Finanse, bankowość, handel - wszystkie te branże liczą straty związane z brexitem. Teraz do grona ofiar wyjścia Wielkiej Brytanii z Unii Europejskiej dołączył niespodziewanie zadeklarowany eurosceptyk, były premier Boris Johnson. Portal Politico wskazuje, że jego najnowsza książka mogłaby osiągnąć znacznie lepsze wyniki sprzedaży, gdyby nie opóźniona data premiery. W wyniku dodatkowych kontroli na granicy brytyjskie książki docierają bowiem na unijny rynek o mniej więcej tydzień później.
Niedawno w brytyjskich księgarniach ukazały się wspomnienia premiera Wielkiej Brytanii Borisa Johnsona "Unleashed". Pozycja wciąż jest jednak niedostępna w wielu miejscach w Europie, w tym w Brukseli. Wszystko przez utrudnienia związane z brexitem, którego gorliwym zwolennikiem był były premier Johnson.
"Ironia losu"
- Nie dotarły na czas z powodu brexitu. To ironia losu - komentował w rozmowie z Politico asystent kierownika w brytyjskiej księgarni Waterstones w Brukseli, uprzednio prosząc o zachowanie anonimowości.

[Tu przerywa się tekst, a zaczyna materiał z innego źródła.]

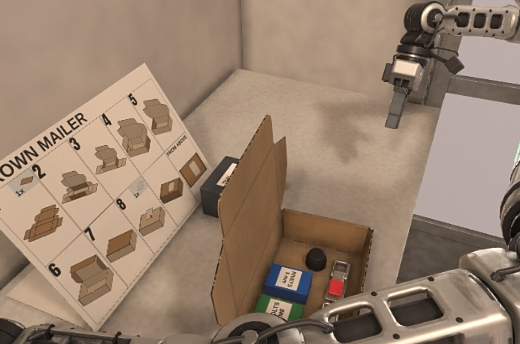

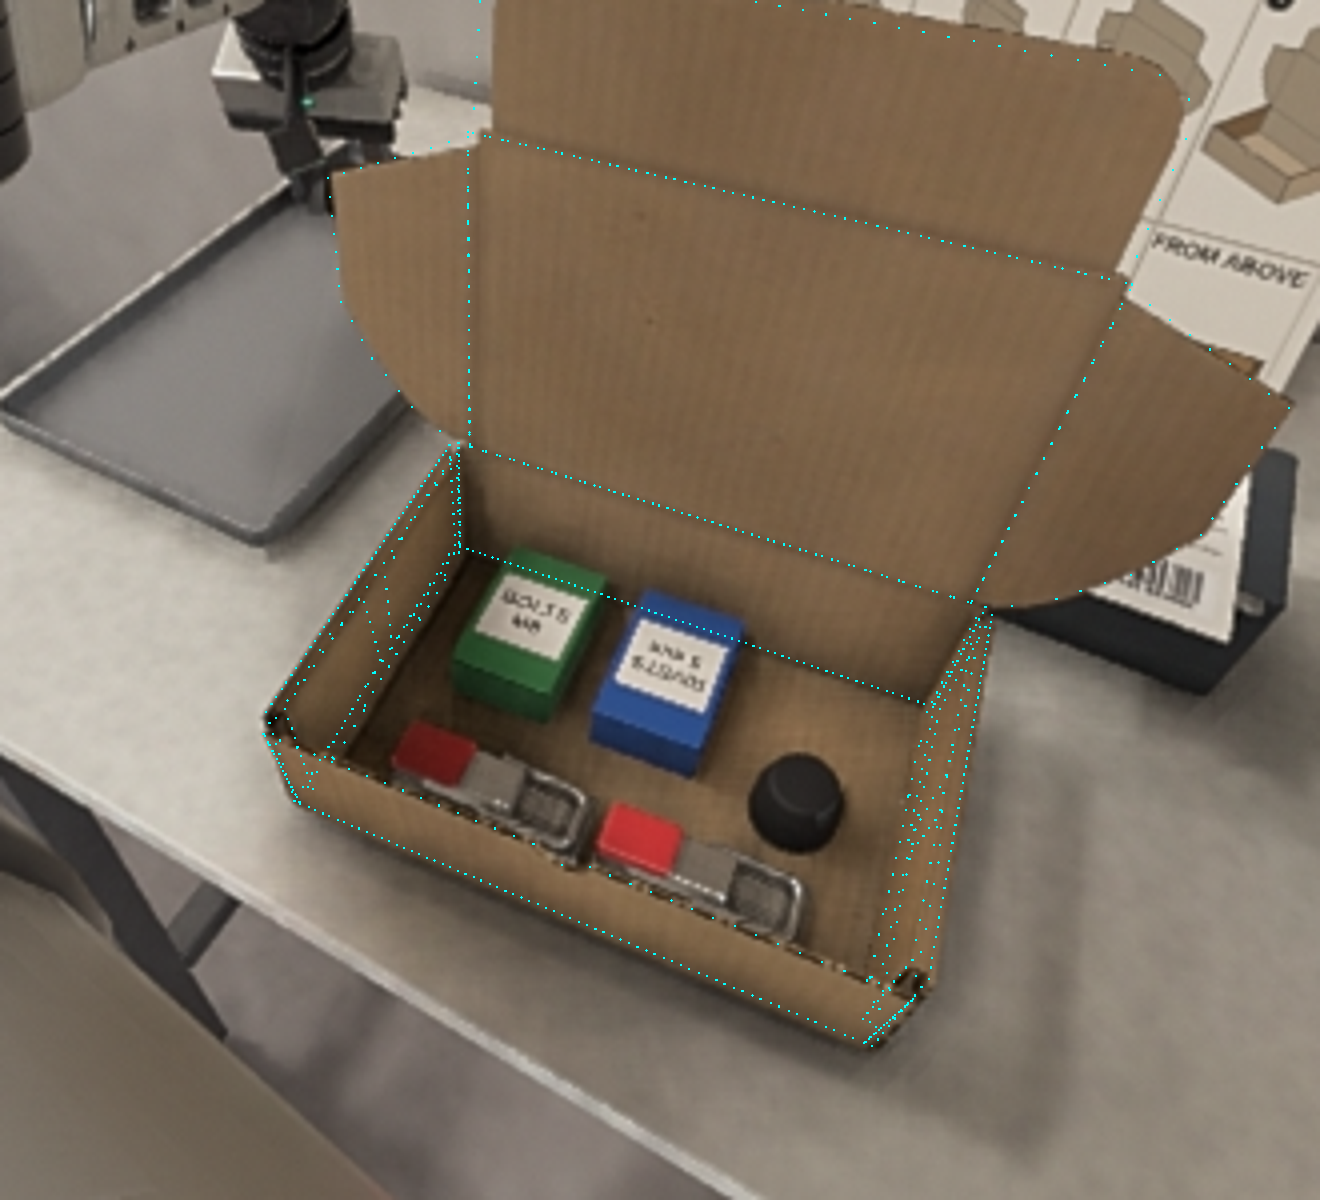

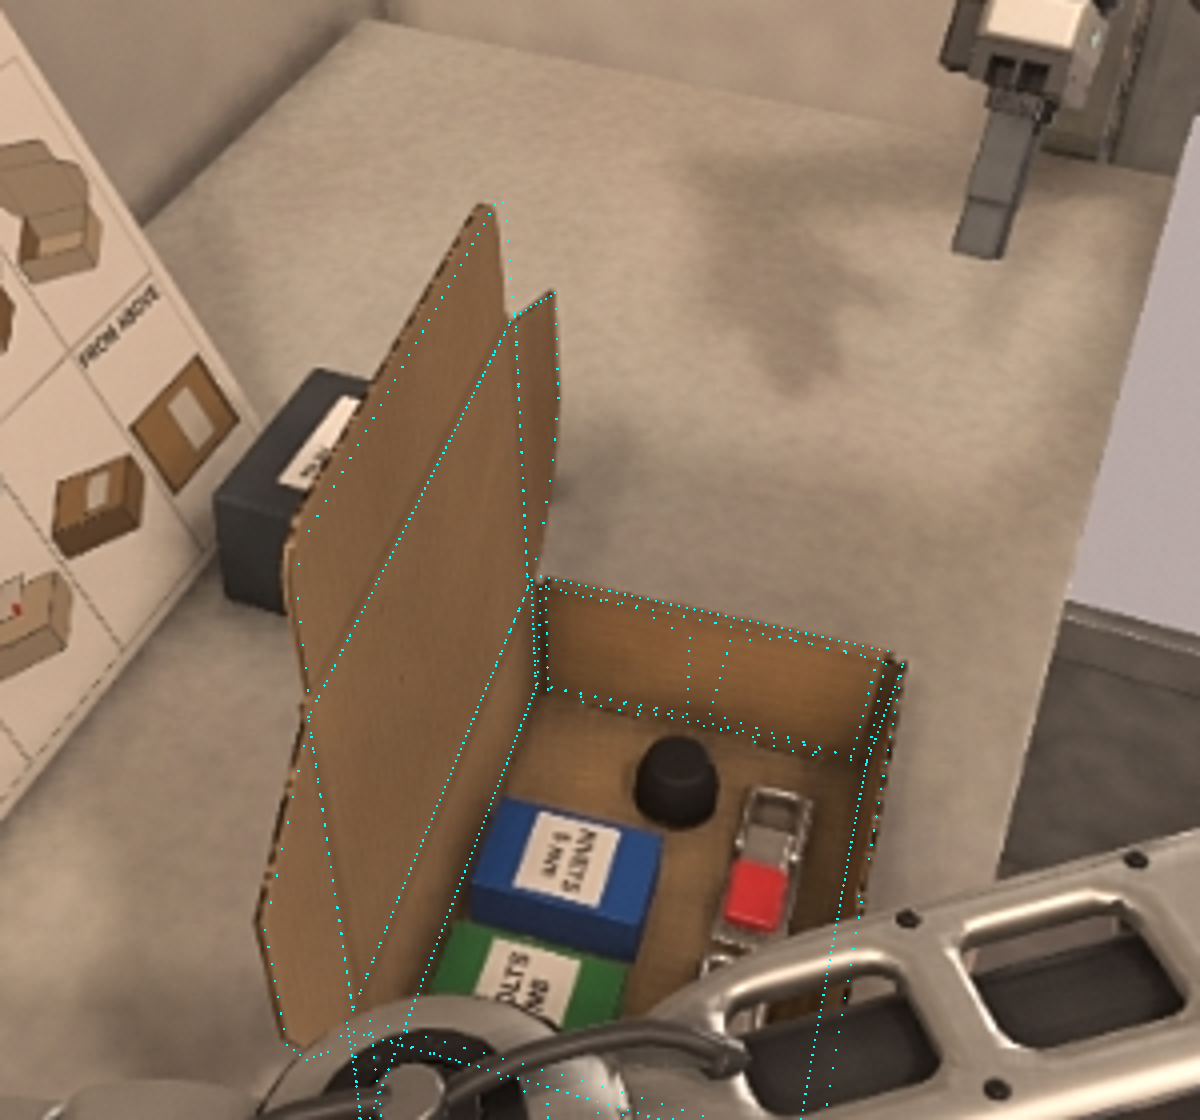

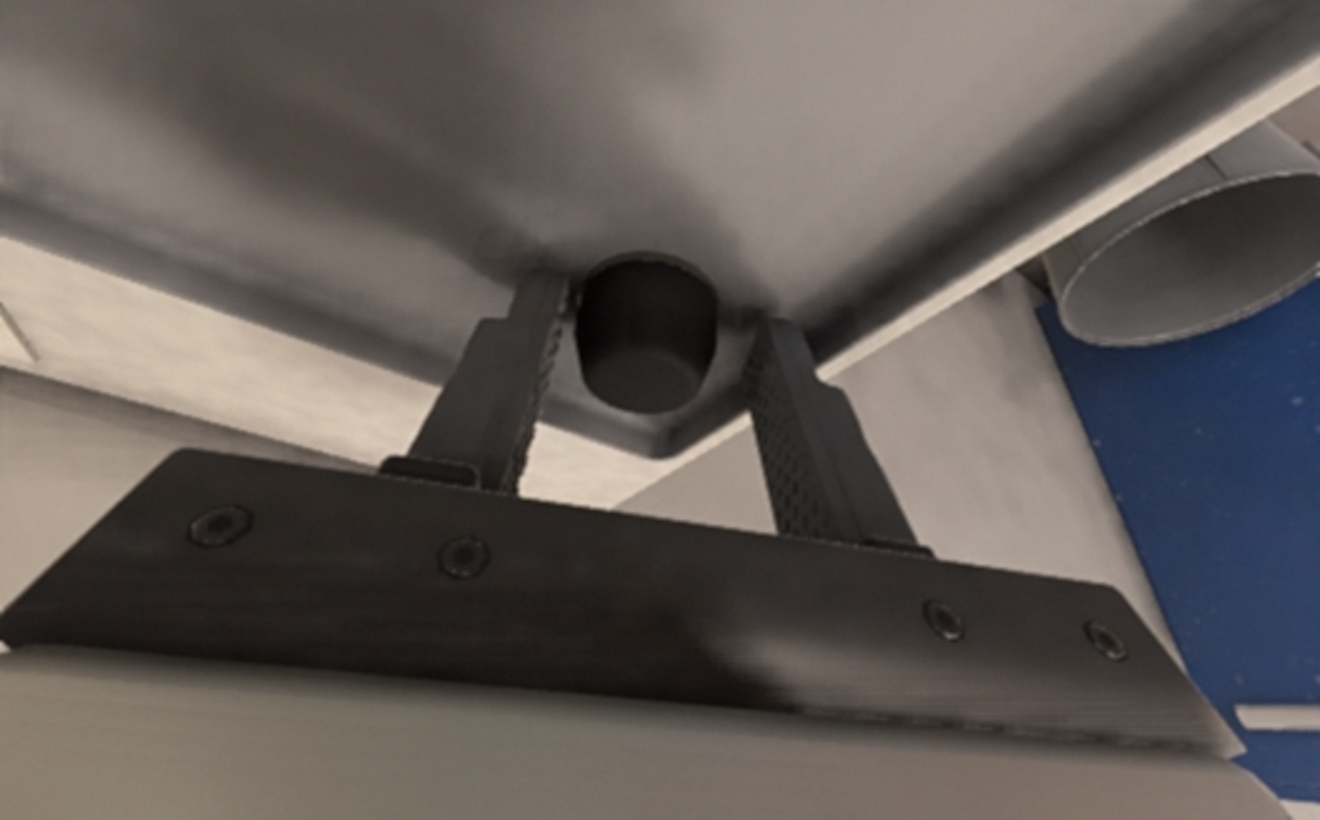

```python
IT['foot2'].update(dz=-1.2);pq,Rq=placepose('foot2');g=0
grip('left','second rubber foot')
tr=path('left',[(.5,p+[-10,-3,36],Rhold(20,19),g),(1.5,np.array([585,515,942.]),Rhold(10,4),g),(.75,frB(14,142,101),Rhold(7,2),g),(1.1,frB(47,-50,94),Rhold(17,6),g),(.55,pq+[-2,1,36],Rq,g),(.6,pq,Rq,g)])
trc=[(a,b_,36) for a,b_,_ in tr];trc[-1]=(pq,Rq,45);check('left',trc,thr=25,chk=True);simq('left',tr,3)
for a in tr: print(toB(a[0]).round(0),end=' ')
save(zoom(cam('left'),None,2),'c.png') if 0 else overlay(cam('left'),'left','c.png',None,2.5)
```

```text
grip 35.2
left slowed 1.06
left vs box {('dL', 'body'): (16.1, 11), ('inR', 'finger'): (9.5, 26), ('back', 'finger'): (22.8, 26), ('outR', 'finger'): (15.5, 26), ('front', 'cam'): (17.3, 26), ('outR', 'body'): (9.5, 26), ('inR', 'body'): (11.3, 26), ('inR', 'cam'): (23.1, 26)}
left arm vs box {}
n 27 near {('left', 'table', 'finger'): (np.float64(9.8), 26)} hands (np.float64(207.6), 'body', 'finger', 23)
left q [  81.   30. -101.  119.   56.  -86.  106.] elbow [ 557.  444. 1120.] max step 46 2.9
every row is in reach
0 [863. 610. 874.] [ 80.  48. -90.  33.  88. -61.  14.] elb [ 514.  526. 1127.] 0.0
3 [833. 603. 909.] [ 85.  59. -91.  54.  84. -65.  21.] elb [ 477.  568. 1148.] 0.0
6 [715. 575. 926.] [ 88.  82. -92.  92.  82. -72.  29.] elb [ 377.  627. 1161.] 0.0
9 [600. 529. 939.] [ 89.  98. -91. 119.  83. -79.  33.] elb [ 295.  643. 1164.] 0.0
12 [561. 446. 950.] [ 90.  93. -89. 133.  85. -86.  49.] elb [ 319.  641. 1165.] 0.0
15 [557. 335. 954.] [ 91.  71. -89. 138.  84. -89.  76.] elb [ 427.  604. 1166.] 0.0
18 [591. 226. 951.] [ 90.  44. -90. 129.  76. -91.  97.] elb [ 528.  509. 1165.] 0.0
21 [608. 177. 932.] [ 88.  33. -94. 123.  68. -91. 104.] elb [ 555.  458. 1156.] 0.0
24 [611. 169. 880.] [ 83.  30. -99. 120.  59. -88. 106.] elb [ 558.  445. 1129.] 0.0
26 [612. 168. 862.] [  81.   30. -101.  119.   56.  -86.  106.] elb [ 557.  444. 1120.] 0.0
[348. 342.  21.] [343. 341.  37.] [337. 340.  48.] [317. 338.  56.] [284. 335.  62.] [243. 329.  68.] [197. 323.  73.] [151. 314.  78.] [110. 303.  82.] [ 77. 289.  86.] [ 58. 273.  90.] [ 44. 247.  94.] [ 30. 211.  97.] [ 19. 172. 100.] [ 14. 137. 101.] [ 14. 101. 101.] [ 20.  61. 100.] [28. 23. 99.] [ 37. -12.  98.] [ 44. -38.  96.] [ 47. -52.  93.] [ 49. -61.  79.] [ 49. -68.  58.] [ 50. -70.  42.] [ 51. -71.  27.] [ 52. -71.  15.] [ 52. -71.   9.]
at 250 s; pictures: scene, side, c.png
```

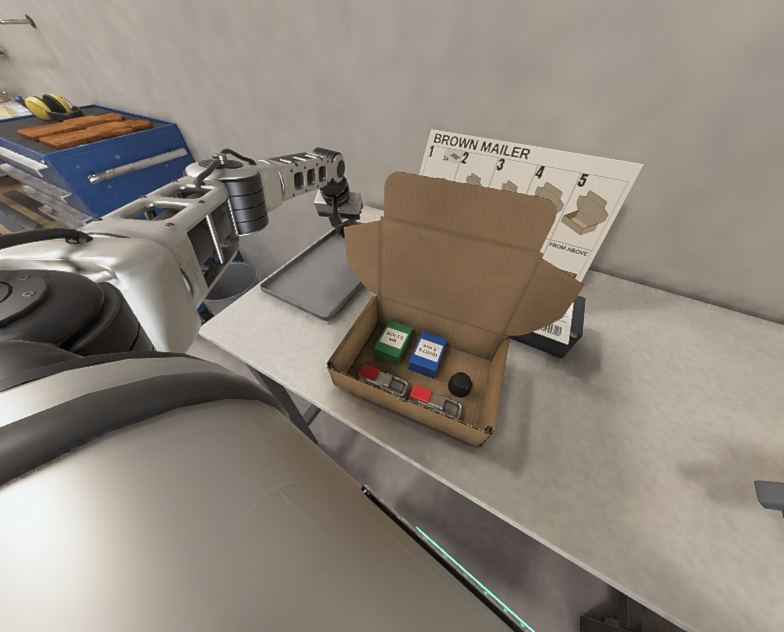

Wyjaśnił, że brytyjskie książki dostarczane są na belgijski rynek z około tygodniowym opóźnieniem. Wszystko przez dodatkowe kontrole na granicach, które zostały wprowadzone po brexicie. Jedyne sklepy Waterstones poza Wielką Brytanią znajdują się w Amsterdamie, Brukseli i kilku irlandzkich miastach.
Oznacza to, że europejscy urzędnicy będą musieli jeszcze poczekać, aby dowiedzieć się, jak negocjacje w sprawie brexitu wyglądały z perspektywy Johnsona.
Wyznania Johnsona
W książce Johnson wyznał, że w szczytowym momencie pandemii COVID-19 rozważał wysłanie brytyjskich komandosów do Holandii, aby przejąć dawki szczepionek na COVID-19 przechowywane w Lejdzie.
Były premier oskarżył także prezydenta Francji Emmanuela Macrona o przymykanie oczu na gangi przemycające ludzi przez kanał La Manche. Zdaniem Johnsona miała być to forma "ukarania" Wielkiej Brytanii za brexit.